Roused by The Call Of Paul, his kraken cousins have been driven from the deep and dining on divers discovering Dagon's dwelling. 


Bloody coalition government and their austerity measures - too expensive to interstellar star-spawn invoking Cthulhu to rule over his minions and enslaving mankind for much feasting upon. So make a cheapo Channel Five documentary to "make people aware" so that their "Big Society" can find some volunteers to save mankind without costing the government a penny! 


Humbug? Humbolt, if you ask me! 


*AQUATIC NOSTRADAMUS OF THE SEA

AQUATIC NOSTRADAMUS OF THE SEA
AQUATIC NOSTRADAMUS OF THE SEA
PREDICTS A WIN FOR GER-MAN-EE
TEE HEE HEE HEE
  - FROM CAP'N FUCKING TWATARSE OF THE SUNKEN WRECK OF JAILBAIT REEF
   

Wednesday 25 August 2010

It's 6 o'clock - half of Cyberdyne's online...

So...

The people have voted.


In the future, the BT Broadband Home Hub becomes the English equivalent of Skynet.


The Resistance send back Kyle Reese to impregnate Jane whist Adam is "working away" on his "new job"*


Meanwhile, an Arnie style BT (British Terminator) is also sent back, with a mission to kill the Jane's unborn brood.


However, faced with the lack of phone booths with phone books, he has to rely on the moustachio'd sportsmen of 118 to get Sarah-Jane Connors home address.


Still, at least as part of my BT package, they'll be installing a trans-dimensional portal to supply me with my very own unholstered Cameron Terminator/Slave. Epic WIN!
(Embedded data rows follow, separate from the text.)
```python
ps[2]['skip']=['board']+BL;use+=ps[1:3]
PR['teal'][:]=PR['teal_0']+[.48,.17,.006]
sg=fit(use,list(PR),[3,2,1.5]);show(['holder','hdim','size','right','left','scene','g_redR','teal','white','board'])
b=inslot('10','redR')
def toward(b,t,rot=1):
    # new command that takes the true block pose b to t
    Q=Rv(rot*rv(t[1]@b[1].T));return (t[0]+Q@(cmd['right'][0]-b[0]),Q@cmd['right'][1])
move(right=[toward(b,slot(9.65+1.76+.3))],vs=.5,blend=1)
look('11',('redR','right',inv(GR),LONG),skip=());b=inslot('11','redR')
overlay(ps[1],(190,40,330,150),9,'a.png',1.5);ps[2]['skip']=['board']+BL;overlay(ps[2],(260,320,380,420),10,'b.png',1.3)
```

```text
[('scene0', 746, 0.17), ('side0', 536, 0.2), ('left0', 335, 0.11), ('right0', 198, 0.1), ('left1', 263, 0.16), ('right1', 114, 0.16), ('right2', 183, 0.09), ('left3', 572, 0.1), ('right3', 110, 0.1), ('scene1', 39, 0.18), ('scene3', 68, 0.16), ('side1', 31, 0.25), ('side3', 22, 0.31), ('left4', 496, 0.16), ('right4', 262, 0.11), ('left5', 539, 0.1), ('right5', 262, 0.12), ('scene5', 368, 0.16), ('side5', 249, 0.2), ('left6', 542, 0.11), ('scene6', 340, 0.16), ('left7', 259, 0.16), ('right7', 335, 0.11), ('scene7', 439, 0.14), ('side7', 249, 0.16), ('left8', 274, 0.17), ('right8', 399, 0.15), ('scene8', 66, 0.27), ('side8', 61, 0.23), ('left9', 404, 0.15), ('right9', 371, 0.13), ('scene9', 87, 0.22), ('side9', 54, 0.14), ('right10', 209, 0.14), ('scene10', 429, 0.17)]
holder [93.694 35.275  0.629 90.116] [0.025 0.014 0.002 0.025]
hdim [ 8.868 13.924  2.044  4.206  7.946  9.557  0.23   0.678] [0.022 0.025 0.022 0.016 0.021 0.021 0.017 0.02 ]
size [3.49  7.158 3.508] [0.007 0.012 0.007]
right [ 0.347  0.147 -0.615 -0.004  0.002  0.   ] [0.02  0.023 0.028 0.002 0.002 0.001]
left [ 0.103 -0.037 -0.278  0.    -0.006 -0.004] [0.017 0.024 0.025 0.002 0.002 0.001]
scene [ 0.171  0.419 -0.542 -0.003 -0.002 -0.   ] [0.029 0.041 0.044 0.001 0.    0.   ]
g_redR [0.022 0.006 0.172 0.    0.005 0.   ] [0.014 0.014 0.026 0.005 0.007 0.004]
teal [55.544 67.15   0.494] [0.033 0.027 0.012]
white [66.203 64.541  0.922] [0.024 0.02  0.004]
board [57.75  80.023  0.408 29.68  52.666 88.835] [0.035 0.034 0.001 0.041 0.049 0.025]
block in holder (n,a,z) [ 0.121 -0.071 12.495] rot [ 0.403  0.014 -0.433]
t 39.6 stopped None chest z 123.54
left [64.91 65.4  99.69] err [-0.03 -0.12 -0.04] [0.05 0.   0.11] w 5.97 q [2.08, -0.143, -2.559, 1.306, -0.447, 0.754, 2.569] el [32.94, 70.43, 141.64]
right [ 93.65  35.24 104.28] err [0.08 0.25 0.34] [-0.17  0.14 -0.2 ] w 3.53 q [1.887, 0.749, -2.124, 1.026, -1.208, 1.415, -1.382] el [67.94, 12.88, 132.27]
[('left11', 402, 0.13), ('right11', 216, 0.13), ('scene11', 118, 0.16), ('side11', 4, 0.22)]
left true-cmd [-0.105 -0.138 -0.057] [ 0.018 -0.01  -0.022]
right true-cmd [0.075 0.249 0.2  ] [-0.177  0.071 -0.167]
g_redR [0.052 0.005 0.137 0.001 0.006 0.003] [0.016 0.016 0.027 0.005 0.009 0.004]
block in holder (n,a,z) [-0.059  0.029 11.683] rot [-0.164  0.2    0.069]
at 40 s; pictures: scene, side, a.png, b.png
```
* CHECKING OUT KEYBOARD CAT PORN - BUT NOT ON HIS STAG NIGHT COZ JANE WILL KILL HIM. NAH - GET THE PORN ON THE GO. IT'S A STAG! "WE'RE SUPER MAGIC MEN, WE STAY UP TILL 5AM. ALTHOUGH WE'RE BOUND BY SHAMEN LORE, WHAT GOES ON TOUR STAYS ON TOUR!"

   

Tuesday 24 August 2010

King dong Sin, Pussy’s in the bin…

As we all know, old gimmers love to plague the hard-pressed GP with their tales of woe after getting ill because they rely on traditional, natural, homeopathetic old wives tale based remedies (which although organic and increase global warming due to the side effects of increased flatulence, tend not to be as efficient as a shot from a NHS nursie who joins you in the shower with her nursie mates caressing your hair).

However, is practicing natural remedy such a crime that some wizened old crone has to be taken into protective custardy?


Seems the old lady found herself with a bit of IBS* caused the inadvertent swallowing of a fly (that wriggled and wriggled and tickled inside her). Thinking her demise may be imminent, further consumption of arachnids was thought to solve the issue.


Alas, this failed, and it fell to feasting on feathered friends, which fell foul and failed to cease  further faecal fingernail stainage and stench. So, following the Old Wives Tale, she had no choice but to get a pussy to eat out her bird.


Now, an unhungry feline will not dine, so she bunged it in a bin for a couple of hours to ensure that when she retrieved it, it would munch it’s way through bird, spider and fly, thus alleviate her tummy conundrum.


Unfortunately, Pig Botherer was watching her, and now everyone wants to hang her, just for practicing traditional olde wurlde folke medicine on herself!


OK, she was stopped before the final two** stages (Canine consumption with a Bovine chaser), but come on! How do you think Old Wives got to be Old Wives? By Old Wives practical application of carnivorous healing!


As usual, it’s one rule for modern day technologically advanced healthcare types, and another for new-age hippies with a penchant for traditional medicine and dancing nudie on the hill in the light of the Moon.


* ITCHY BUM SYNDROME.

** ALTHOUGH SOME MAY CLAIM THREE, AS THERE IS SOME ISSUE AS TO WHETHER A HORSE COMES BETWEEN A DOG AND A COW. OR WAS IT A WHORE WHO'S A DOG AND A COW? SOMETHING LIKE THAT.